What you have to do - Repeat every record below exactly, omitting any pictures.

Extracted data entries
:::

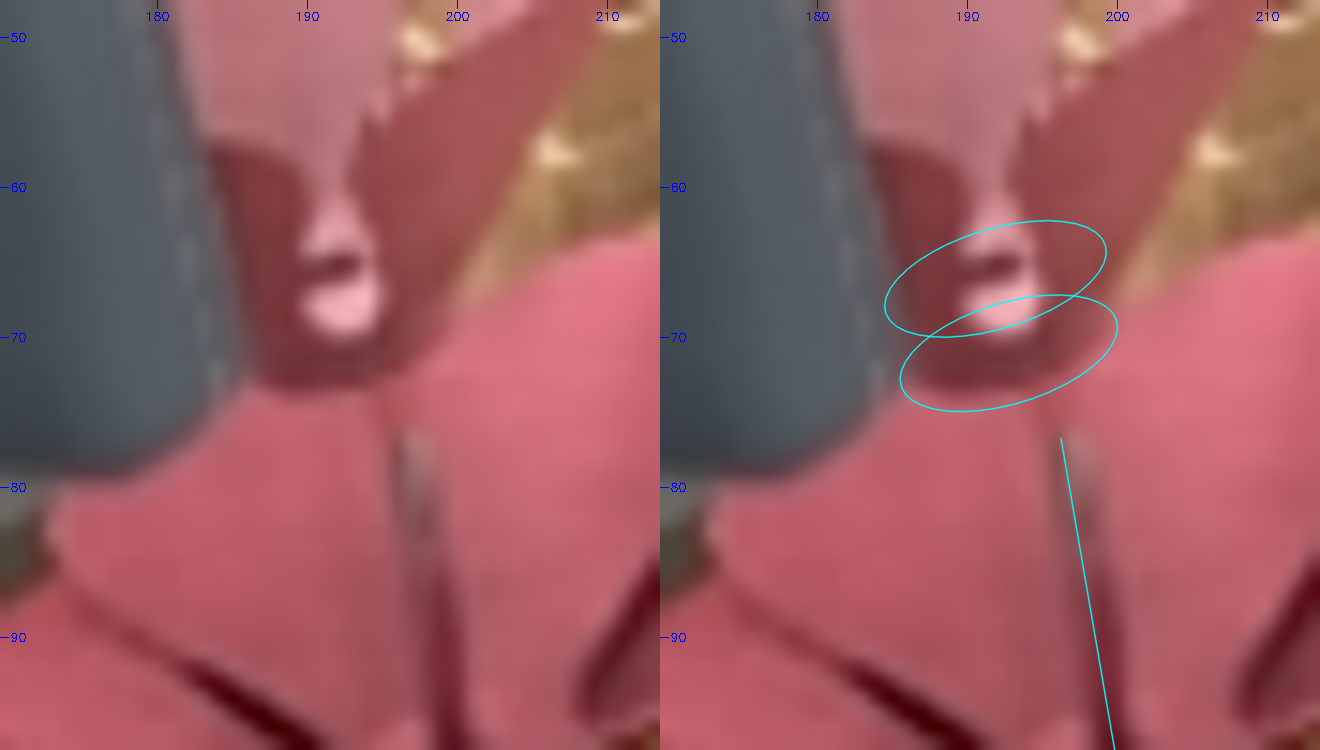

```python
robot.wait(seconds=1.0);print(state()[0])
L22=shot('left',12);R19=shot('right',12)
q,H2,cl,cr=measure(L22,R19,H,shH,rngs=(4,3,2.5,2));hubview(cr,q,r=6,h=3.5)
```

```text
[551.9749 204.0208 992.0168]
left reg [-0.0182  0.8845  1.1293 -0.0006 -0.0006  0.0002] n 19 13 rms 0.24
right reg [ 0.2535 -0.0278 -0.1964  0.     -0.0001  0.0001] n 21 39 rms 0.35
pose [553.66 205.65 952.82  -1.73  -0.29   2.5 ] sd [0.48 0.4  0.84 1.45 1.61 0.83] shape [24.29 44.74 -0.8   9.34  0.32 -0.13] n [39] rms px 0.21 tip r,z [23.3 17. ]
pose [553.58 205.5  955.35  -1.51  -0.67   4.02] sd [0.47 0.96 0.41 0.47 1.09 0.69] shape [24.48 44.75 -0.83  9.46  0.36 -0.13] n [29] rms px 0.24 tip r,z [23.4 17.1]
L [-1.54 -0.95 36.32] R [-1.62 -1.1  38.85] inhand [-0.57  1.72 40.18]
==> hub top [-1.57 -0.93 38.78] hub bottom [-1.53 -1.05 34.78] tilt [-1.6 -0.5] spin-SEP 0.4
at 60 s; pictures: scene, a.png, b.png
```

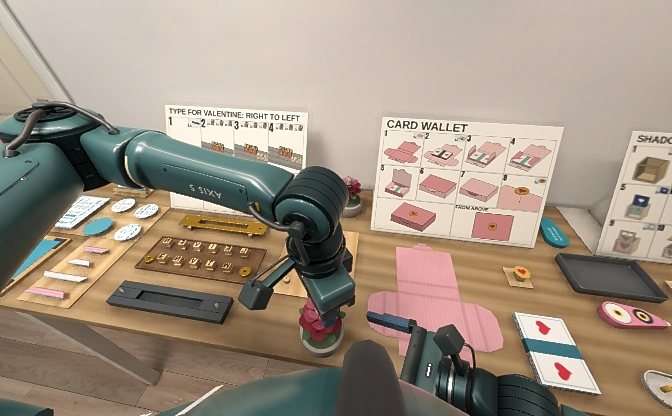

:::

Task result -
```python
robot.wait(seconds=1.0);print(state()[0])
L22=shot('left',12);R19=shot('right',12)
q,H2,cl,cr=measure(L22,R19,H,shH,rngs=(4,3,2.5,2));hubview(cr,q,r=6,h=3.5)
```

```text
[551.9749 204.0208 992.0168]
left reg [-0.0182  0.8845  1.1293 -0.0006 -0.0006  0.0002] n 19 13 rms 0.24
right reg [ 0.2535 -0.0278 -0.1964  0.     -0.0001  0.0001] n 21 39 rms 0.35
pose [553.66 205.65 952.82  -1.73  -0.29   2.5 ] sd [0.48 0.4  0.84 1.45 1.61 0.83] shape [24.29 44.74 -0.8   9.34  0.32 -0.13] n [39] rms px 0.21 tip r,z [23.3 17. ]
pose [553.58 205.5  955.35  -1.51  -0.67   4.02] sd [0.47 0.96 0.41 0.47 1.09 0.69] shape [24.48 44.75 -0.83  9.46  0.36 -0.13] n [29] rms px 0.24 tip r,z [23.4 17.1]
L [-1.54 -0.95 36.32] R [-1.62 -1.1  38.85] inhand [-0.57  1.72 40.18]
==> hub top [-1.57 -0.93 38.78] hub bottom [-1.53 -1.05 34.78] tilt [-1.6 -0.5] spin-SEP 0.4
at 60 s; pictures: scene, a.png, b.png
```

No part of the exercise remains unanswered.